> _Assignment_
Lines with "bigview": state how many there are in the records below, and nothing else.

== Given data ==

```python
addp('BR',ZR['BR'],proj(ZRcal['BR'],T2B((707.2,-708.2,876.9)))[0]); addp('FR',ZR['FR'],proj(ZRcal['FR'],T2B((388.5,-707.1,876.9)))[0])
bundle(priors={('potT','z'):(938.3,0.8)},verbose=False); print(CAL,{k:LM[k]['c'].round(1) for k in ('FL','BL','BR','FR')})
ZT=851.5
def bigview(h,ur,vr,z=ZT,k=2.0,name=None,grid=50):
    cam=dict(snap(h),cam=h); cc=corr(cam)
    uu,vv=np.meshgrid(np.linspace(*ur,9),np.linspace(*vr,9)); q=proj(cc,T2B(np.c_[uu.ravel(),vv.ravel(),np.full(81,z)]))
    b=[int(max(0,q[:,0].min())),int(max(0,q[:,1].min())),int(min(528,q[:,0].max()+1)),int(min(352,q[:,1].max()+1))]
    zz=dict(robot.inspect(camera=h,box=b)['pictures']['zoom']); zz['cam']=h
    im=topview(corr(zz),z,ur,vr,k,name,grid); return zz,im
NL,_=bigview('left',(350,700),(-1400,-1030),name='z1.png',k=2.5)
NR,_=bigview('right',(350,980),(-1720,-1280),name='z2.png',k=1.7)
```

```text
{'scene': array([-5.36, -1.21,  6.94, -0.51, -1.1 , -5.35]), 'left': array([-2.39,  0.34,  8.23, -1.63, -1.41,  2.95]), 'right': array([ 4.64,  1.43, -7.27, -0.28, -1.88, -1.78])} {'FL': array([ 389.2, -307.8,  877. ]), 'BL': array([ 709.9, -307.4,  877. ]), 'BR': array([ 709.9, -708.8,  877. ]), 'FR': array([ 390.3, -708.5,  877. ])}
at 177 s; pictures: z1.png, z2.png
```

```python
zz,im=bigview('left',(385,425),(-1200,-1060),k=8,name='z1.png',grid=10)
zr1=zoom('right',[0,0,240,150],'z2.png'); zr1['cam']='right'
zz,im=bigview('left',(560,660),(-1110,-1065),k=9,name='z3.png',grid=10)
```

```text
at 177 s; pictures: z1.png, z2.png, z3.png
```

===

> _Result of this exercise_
5